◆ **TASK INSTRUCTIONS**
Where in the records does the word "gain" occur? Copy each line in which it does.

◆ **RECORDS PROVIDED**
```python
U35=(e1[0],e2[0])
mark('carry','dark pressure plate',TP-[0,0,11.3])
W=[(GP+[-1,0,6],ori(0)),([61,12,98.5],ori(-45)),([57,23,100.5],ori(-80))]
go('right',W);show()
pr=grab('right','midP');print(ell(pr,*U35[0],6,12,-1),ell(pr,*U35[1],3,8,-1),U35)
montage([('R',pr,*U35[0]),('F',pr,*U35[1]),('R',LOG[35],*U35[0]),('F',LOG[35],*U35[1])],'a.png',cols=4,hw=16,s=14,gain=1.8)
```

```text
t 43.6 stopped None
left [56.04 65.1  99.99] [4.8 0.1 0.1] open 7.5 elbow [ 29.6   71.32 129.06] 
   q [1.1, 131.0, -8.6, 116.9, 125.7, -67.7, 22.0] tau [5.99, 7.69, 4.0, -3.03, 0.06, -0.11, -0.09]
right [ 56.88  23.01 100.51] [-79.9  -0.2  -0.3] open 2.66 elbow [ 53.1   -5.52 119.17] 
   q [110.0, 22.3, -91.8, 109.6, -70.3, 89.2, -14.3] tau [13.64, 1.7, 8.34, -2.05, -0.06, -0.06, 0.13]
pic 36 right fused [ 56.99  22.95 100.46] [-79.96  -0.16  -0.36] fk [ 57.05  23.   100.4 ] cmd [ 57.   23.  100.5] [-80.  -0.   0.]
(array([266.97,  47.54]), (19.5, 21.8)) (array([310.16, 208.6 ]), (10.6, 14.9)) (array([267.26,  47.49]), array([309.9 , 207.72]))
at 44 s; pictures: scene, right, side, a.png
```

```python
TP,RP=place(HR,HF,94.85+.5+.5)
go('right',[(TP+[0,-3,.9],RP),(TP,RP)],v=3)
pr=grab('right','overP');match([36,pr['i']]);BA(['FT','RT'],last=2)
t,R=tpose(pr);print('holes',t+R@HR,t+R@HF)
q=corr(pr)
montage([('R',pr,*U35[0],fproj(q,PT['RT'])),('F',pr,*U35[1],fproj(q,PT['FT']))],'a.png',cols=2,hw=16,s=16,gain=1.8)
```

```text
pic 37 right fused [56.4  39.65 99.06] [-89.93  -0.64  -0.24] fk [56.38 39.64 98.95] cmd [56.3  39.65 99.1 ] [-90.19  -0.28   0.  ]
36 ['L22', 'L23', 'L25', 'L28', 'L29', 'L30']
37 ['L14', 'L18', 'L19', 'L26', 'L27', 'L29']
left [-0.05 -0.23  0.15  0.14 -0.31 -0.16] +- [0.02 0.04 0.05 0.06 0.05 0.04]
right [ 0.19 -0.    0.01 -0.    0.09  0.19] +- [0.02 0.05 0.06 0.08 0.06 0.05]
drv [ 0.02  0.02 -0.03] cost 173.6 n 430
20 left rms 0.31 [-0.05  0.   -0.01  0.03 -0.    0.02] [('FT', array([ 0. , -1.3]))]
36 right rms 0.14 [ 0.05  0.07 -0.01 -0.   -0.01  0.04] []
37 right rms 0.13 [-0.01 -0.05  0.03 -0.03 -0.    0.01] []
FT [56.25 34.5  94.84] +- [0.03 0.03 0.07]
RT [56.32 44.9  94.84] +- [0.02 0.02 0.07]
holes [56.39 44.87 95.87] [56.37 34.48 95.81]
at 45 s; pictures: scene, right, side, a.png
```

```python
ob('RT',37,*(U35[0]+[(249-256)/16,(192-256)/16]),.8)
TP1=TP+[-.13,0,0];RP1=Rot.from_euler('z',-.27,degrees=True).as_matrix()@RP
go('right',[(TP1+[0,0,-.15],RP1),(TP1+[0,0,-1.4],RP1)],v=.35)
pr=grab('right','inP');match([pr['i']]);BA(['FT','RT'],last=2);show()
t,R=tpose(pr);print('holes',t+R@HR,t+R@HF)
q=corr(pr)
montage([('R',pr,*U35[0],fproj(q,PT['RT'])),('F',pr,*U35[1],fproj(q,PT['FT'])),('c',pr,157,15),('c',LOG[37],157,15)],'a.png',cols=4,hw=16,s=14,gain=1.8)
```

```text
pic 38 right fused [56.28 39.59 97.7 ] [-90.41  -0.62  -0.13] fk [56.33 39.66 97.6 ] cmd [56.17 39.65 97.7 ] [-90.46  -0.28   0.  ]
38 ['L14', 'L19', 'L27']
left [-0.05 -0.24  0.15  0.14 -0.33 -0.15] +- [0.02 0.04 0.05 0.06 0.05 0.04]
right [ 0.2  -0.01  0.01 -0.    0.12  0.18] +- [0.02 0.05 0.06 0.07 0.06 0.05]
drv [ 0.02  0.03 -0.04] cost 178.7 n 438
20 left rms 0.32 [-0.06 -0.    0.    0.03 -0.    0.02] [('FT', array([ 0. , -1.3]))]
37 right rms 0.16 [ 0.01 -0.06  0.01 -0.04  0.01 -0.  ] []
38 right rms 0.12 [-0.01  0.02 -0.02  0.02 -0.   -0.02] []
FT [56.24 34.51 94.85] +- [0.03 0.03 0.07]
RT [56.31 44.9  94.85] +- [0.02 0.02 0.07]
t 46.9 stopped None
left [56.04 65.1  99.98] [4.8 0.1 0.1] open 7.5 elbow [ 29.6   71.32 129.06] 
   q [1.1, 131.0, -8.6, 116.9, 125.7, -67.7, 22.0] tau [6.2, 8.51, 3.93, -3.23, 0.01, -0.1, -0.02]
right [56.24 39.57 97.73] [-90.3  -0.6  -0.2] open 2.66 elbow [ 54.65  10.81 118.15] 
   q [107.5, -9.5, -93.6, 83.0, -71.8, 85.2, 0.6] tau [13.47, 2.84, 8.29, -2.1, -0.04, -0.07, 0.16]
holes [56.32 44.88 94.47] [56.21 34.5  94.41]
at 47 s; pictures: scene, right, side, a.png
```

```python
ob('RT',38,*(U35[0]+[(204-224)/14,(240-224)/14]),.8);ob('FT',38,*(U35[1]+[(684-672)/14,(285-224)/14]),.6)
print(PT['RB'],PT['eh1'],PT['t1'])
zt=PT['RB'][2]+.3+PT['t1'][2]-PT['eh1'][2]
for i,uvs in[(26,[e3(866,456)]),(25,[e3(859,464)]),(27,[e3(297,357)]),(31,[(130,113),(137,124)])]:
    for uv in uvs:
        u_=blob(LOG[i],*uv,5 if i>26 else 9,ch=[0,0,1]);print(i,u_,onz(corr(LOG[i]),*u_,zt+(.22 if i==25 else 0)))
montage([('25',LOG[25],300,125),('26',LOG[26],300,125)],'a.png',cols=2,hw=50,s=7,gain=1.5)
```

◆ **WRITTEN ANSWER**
montage([('R',pr,*U35[0]),('F',pr,*U35[1]),('R',LOG[35],*U35[0]),('F',LOG[35],*U35[1])],'a.png',cols=4,hw=16,s=14,gain=1.8)
montage([('R',pr,*U35[0],fproj(q,PT['RT'])),('F',pr,*U35[1],fproj(q,PT['FT']))],'a.png',cols=2,hw=16,s=16,gain=1.8)
montage([('R',pr,*U35[0],fproj(q,PT['RT'])),('F',pr,*U35[1],fproj(q,PT['FT'])),('c',pr,157,15),('c',LOG[37],157,15)],'a.png',cols=4,hw=16,s=14,gain=1.8)
montage([('25',LOG[25],300,125),('26',LOG[26],300,125)],'a.png',cols=2,hw=50,s=7,gain=1.5)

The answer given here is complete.